Çocuklar, gençler barınma hakkı olmadığı için Ensarlarda, Aladağlarda yaşamlarını, umutlarını kaybederken, yeterli yurt olmadığı için öğrenciler üniversitelerinden ayrılırken ve can güvenliğine ilişkin alınması gereken önlemler piyasaya terk edildiği için Zerenler yaşamını kaybederken, binlerce genç can güvenliği riski ile karşı karşıya bırakılırken kamu yurdu açması gerekenler kamu taşınmazlarını, halka ait olanı tarikatlara devretti.
ÇEDES ile de ataması yapılmayan binlerce öğretmen, psikolojik danışman ve rehber öğretmen varken manevi danışman denilerek imam, vaiz, vaize, müezzin vb isimler adıyla kişilerin, tarikatların öğretmenlik mesleğinin karşısına konularak, önceki protokollerden farklı olarak süresiz, kalıcı bir şekilde önceki yıl 48 ilde sonrasında 81 ilde, tüm eğitim kurumlarında faaliyet yürütebilmesi yetkisini verdi.

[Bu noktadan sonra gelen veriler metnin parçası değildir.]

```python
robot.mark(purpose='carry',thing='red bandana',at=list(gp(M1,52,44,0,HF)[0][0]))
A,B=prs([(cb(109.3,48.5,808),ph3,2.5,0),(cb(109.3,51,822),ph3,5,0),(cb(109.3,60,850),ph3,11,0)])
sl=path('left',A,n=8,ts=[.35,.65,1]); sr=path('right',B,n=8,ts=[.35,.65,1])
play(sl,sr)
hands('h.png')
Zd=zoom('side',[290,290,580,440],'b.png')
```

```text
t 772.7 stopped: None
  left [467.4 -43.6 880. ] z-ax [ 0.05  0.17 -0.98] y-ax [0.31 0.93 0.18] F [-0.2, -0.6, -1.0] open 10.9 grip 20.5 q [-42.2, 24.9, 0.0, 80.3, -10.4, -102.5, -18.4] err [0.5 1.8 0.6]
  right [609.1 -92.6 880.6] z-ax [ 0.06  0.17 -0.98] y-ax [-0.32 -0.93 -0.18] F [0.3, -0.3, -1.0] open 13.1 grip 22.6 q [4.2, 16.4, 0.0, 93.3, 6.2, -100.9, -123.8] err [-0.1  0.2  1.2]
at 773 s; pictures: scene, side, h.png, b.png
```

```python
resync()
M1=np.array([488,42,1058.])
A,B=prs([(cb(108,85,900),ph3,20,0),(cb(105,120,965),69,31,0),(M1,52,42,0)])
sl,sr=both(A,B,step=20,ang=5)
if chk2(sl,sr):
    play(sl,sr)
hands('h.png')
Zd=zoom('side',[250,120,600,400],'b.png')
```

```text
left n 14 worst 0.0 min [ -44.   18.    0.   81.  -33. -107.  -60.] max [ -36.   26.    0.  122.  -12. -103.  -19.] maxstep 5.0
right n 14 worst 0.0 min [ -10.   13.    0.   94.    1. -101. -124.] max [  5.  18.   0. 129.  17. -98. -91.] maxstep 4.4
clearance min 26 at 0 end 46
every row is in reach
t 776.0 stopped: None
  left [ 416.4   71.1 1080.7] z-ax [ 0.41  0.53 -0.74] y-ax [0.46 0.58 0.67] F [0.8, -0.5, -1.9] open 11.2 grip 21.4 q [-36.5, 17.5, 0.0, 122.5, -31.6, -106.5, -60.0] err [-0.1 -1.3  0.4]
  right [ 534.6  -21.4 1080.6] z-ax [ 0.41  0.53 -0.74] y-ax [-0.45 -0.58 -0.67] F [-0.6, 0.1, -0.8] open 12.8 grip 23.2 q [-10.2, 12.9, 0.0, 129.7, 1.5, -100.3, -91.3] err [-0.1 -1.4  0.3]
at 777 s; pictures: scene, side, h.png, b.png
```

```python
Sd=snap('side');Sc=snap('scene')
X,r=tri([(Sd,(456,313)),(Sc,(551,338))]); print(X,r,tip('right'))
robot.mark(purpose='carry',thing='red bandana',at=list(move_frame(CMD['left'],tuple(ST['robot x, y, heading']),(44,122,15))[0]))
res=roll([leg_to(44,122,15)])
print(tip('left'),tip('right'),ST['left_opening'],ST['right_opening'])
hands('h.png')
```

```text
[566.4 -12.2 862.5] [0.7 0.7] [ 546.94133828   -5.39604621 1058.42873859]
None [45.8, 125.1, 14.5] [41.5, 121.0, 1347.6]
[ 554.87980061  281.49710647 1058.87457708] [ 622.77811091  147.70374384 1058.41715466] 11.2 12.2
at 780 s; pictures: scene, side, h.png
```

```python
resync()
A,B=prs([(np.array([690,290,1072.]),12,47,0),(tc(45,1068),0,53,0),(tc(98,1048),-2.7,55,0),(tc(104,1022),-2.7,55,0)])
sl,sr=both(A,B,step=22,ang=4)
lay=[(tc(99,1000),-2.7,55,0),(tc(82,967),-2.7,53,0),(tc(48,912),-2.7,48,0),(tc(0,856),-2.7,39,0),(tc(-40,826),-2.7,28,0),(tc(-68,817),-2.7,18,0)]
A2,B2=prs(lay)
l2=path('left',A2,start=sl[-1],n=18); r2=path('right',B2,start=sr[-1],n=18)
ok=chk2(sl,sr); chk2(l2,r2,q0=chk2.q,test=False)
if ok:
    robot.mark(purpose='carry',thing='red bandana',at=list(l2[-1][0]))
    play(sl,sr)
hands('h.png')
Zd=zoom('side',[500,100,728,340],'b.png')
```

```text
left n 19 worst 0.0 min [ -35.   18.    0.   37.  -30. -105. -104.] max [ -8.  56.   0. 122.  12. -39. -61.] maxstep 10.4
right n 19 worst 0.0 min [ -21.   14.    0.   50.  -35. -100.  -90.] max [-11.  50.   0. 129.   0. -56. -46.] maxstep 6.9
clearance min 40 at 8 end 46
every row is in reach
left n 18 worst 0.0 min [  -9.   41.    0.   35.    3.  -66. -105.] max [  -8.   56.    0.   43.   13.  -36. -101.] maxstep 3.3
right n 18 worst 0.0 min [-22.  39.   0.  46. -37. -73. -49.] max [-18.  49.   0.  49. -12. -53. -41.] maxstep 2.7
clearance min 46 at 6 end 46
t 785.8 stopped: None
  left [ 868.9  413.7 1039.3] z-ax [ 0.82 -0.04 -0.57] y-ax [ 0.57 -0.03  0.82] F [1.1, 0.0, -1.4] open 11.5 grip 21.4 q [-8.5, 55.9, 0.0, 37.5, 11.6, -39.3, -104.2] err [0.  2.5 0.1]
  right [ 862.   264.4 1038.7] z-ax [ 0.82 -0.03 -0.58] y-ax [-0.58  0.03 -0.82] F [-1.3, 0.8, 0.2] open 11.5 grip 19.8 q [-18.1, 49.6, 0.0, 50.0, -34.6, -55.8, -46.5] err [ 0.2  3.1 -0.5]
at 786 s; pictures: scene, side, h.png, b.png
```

Özetle her şey holdingleşmiş tarikatlar için.
Çocuklar, gençler, laik, kamusal eğitim hakkı Milli Eğitim Bakanı’nın açıkladığı protokol sayısının çok ötesinde bir abluka ile karşı karşıya. Bu ablukaya karşı laik, kamusal eğitim için mücadele sorumluluğu ise hepimizin omuzlarında.